14 April 2016, The Tablet

Church aid group condemns Government over refugees



THE CHURCH aid agency Cafod has condemned the British Government’s response to the refugee crisis in a major new report released this week.

In the report, 13 agencies including Cafod, Oxfam and Christian Aid accused the Government of “turning a blind eye to suffering on its doorstep”.

The Government is failing in its responsibility to protect some of the world’s most vulnerable people, they wrote in “Safe Haven”, and its lack of adequate response to the million refugees and migrants who arrived in Europe in 2015 “created a humanitarian crisis on Britain’s doorstep”.

Anne Street, Cafod’s head of humanitarian policy, said on Thursday: “The UK has an obligation to offer a safe haven, to take its fair share of refugees and do all it can to ensure protection for people on the move, whatever their legal status.”
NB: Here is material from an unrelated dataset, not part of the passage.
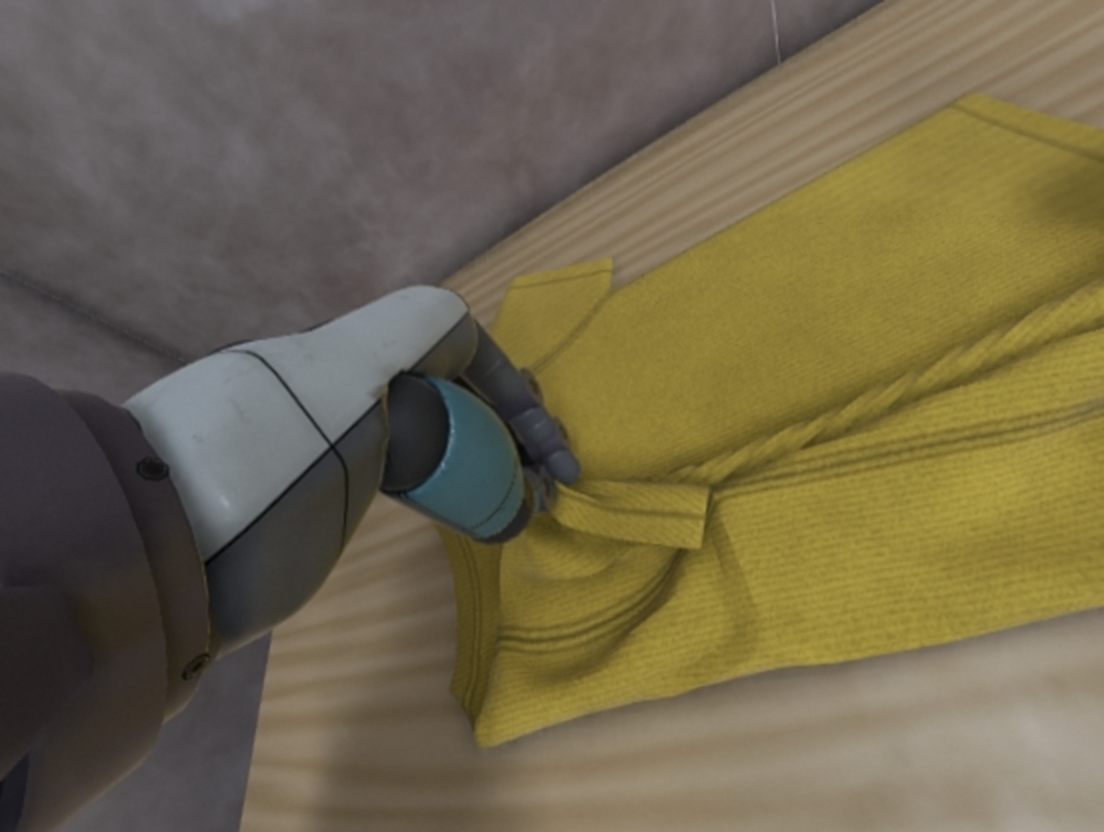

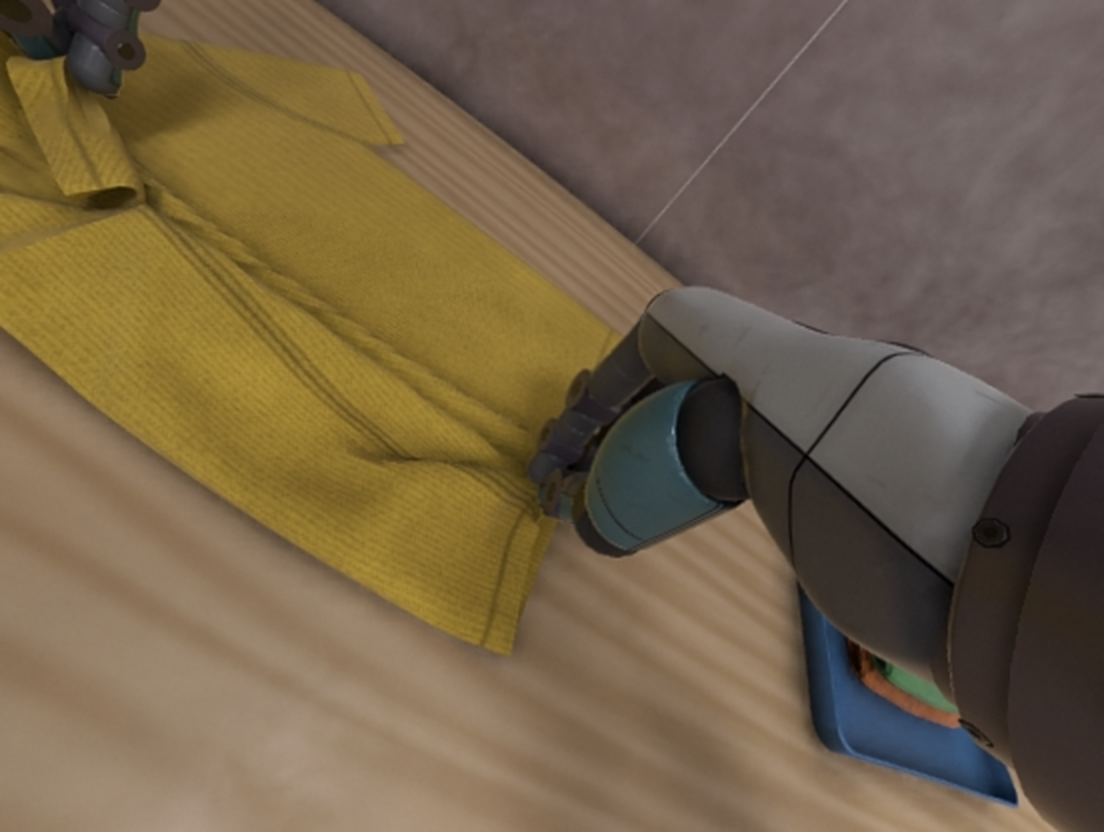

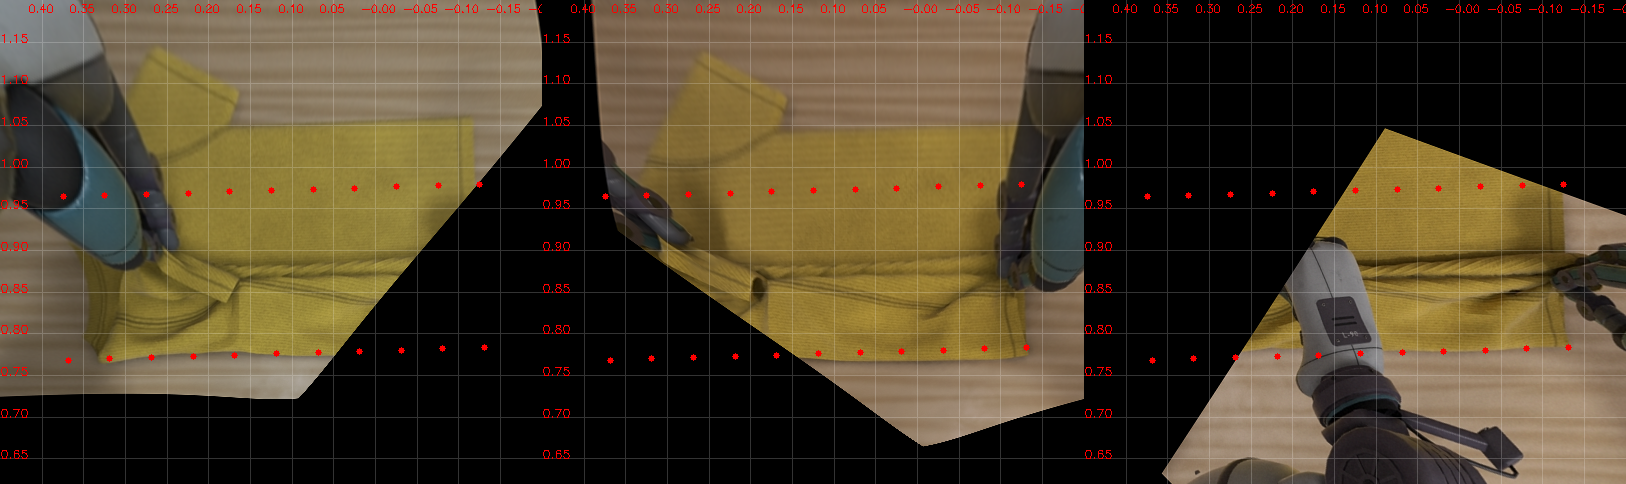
The agencies called for the Government to expand the safe and legal routes to reach protection in the UK, to improve conditions at borders and in transit countries, to ensure access to a fair and humane asylum system as well as to tackle the causes behind forced displacement.

The report was due out in the week that the Immigration Bill received its final reading in the House of Lords. Ahead of that final reading on Tuesday the social action arm of the Catholic Church, Caritas Social Action Network (CSAN), endorsed proposed amendments by the Catholic peer Lord Alton of Liverpool that would allow asylum seekers the right to work in the UK “Catholic Social Teaching recognises the importance of access to work as a basic feature of human dignity,” CSAN said.

“By denying asylum seekers the opportunity to work we are also denying them the opportunity to contribute towards the UK economy, as well as condemning them and their families to the poverty and destitution that reliance upon existing asylum support levels can often bring,” it added.

CSAN had called on the Catholic community to write to their local MPs and ask them to support the new amendment before the third reading of the bill. Crossbencher Lord Alton said it would end the “enforced workhouse destitution” currently experienced by asylum seekers.

“They are frustrated at being forced to remain idle and survive on benefits,” he said. “How many of us could exist on just over £5 a day while an asylum application was being considered? This is way below the poverty line. Where is the justice and fairness in that?”

At present, asylum seekers are not allowed to work unless they have been waiting for a decision on their case for more than a year.